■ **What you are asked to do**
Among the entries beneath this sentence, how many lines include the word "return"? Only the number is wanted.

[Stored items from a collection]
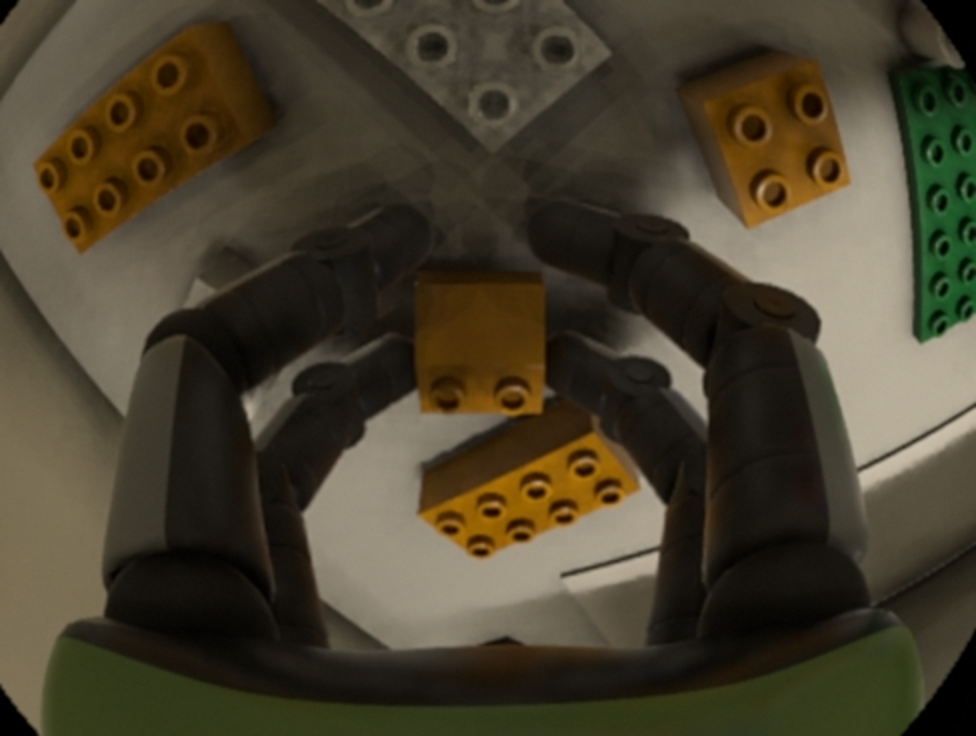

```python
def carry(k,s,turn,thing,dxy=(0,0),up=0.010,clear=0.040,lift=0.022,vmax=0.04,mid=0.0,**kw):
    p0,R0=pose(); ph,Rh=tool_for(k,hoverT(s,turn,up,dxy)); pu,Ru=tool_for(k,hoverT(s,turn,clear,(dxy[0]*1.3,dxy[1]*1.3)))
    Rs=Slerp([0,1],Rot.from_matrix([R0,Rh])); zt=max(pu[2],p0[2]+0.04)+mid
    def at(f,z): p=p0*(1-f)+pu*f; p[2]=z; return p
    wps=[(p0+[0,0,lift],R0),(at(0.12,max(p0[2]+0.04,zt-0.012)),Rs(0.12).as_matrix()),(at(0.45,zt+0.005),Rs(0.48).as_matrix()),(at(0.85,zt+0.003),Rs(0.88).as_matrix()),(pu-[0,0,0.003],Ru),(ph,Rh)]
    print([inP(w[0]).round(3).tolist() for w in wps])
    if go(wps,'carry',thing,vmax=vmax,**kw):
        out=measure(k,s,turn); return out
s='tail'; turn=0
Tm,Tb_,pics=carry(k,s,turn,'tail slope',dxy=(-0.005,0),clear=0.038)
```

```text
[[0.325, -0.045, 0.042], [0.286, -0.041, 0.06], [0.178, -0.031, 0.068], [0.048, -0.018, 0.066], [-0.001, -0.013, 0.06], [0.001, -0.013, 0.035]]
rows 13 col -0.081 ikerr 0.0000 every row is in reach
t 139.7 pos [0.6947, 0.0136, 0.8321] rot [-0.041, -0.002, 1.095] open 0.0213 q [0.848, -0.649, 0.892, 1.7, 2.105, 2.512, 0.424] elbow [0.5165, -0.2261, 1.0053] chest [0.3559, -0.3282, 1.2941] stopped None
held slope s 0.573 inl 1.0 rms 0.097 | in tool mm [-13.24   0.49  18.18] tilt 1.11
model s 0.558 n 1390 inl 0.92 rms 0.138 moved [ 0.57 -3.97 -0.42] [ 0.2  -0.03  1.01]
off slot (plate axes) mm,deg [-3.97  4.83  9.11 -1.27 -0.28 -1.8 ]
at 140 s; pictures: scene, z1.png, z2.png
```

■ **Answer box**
2